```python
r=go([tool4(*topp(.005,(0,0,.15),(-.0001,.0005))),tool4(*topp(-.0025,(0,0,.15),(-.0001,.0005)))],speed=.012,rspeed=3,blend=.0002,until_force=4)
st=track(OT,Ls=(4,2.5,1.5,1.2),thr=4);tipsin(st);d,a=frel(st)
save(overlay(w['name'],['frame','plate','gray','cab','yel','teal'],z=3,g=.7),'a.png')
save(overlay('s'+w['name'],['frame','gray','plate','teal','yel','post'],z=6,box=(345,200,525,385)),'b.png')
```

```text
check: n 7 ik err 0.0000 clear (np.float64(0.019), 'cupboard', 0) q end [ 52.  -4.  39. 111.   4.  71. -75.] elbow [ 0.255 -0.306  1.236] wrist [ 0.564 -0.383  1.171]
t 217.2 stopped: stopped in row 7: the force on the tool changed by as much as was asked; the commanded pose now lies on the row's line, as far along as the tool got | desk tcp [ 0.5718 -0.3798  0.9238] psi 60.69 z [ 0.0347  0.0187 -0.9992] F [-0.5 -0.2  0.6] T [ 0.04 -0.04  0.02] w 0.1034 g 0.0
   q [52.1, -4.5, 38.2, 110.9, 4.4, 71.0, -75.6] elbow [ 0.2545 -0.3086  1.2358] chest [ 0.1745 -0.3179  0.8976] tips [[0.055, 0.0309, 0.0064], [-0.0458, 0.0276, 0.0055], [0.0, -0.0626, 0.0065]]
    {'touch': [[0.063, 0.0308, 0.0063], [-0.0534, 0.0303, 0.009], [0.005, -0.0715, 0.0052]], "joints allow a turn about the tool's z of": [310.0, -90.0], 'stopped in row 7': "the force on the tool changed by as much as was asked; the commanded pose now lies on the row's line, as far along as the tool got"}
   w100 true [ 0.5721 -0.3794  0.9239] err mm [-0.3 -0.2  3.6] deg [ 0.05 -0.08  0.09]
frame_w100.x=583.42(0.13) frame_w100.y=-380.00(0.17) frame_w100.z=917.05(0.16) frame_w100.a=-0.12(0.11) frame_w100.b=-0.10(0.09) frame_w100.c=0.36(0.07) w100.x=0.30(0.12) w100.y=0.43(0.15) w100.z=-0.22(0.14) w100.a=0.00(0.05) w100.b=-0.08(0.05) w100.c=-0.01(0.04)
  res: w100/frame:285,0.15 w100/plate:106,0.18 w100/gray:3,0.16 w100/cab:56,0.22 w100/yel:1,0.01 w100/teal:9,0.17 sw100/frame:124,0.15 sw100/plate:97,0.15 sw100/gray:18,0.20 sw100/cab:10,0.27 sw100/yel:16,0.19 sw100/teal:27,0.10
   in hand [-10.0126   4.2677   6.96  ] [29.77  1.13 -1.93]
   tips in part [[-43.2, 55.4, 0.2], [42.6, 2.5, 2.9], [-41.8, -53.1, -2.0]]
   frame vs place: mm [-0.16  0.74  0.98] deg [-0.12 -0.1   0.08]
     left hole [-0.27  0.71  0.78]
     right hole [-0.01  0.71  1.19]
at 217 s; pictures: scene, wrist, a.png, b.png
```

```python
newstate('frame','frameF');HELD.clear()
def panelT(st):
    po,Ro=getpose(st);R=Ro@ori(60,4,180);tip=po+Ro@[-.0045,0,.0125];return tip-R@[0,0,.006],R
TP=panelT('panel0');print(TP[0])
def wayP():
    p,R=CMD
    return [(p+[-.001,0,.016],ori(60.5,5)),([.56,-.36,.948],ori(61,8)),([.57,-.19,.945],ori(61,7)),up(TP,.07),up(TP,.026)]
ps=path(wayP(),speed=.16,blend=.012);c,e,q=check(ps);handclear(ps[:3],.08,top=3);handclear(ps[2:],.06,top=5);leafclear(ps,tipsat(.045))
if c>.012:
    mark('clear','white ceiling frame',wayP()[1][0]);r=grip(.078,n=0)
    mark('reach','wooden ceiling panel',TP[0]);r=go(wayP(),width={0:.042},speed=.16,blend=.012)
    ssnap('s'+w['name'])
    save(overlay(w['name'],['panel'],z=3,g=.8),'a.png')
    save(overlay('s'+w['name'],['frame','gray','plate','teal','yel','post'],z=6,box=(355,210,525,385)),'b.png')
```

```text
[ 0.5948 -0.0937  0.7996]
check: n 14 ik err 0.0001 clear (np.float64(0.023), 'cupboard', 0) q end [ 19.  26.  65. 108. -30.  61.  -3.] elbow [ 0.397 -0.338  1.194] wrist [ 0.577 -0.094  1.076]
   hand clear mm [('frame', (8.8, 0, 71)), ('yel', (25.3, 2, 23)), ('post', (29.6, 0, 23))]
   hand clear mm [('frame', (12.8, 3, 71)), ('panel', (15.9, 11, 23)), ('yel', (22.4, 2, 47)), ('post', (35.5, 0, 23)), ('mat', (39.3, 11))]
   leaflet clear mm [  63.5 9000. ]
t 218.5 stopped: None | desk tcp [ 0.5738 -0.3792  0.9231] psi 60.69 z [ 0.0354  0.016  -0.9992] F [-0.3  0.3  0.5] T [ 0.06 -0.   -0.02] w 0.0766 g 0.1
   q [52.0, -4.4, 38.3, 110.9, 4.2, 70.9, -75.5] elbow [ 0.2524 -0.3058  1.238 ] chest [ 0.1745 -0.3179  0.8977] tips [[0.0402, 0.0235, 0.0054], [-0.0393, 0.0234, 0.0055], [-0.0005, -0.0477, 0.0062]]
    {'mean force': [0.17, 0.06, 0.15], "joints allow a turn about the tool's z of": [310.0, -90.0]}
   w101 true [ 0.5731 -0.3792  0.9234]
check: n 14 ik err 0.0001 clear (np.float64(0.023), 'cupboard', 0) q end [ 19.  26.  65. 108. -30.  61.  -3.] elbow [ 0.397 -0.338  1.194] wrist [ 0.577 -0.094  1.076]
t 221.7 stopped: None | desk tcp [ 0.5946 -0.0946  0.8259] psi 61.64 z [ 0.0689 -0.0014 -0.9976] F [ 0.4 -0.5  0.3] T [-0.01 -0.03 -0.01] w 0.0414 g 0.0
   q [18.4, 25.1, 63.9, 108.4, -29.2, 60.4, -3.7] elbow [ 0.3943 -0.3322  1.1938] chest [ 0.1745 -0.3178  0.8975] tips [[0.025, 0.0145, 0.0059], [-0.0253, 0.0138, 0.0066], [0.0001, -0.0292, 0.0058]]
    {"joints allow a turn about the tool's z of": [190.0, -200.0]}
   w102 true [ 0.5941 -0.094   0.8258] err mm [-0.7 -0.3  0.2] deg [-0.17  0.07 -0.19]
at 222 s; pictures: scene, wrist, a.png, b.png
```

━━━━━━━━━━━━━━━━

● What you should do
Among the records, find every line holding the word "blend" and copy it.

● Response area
r=go([tool4(*topp(.005,(0,0,.15),(-.0001,.0005))),tool4(*topp(-.0025,(0,0,.15),(-.0001,.0005)))],speed=.012,rspeed=3,blend=.0002,until_force=4)
ps=path(wayP(),speed=.16,blend=.012);c,e,q=check(ps);handclear(ps[:3],.08,top=3);handclear(ps[2:],.06,top=5);leafclear(ps,tipsat(.045))
    mark('reach','wooden ceiling panel',TP[0]);r=go(wayP(),width={0:.042},speed=.16,blend=.012)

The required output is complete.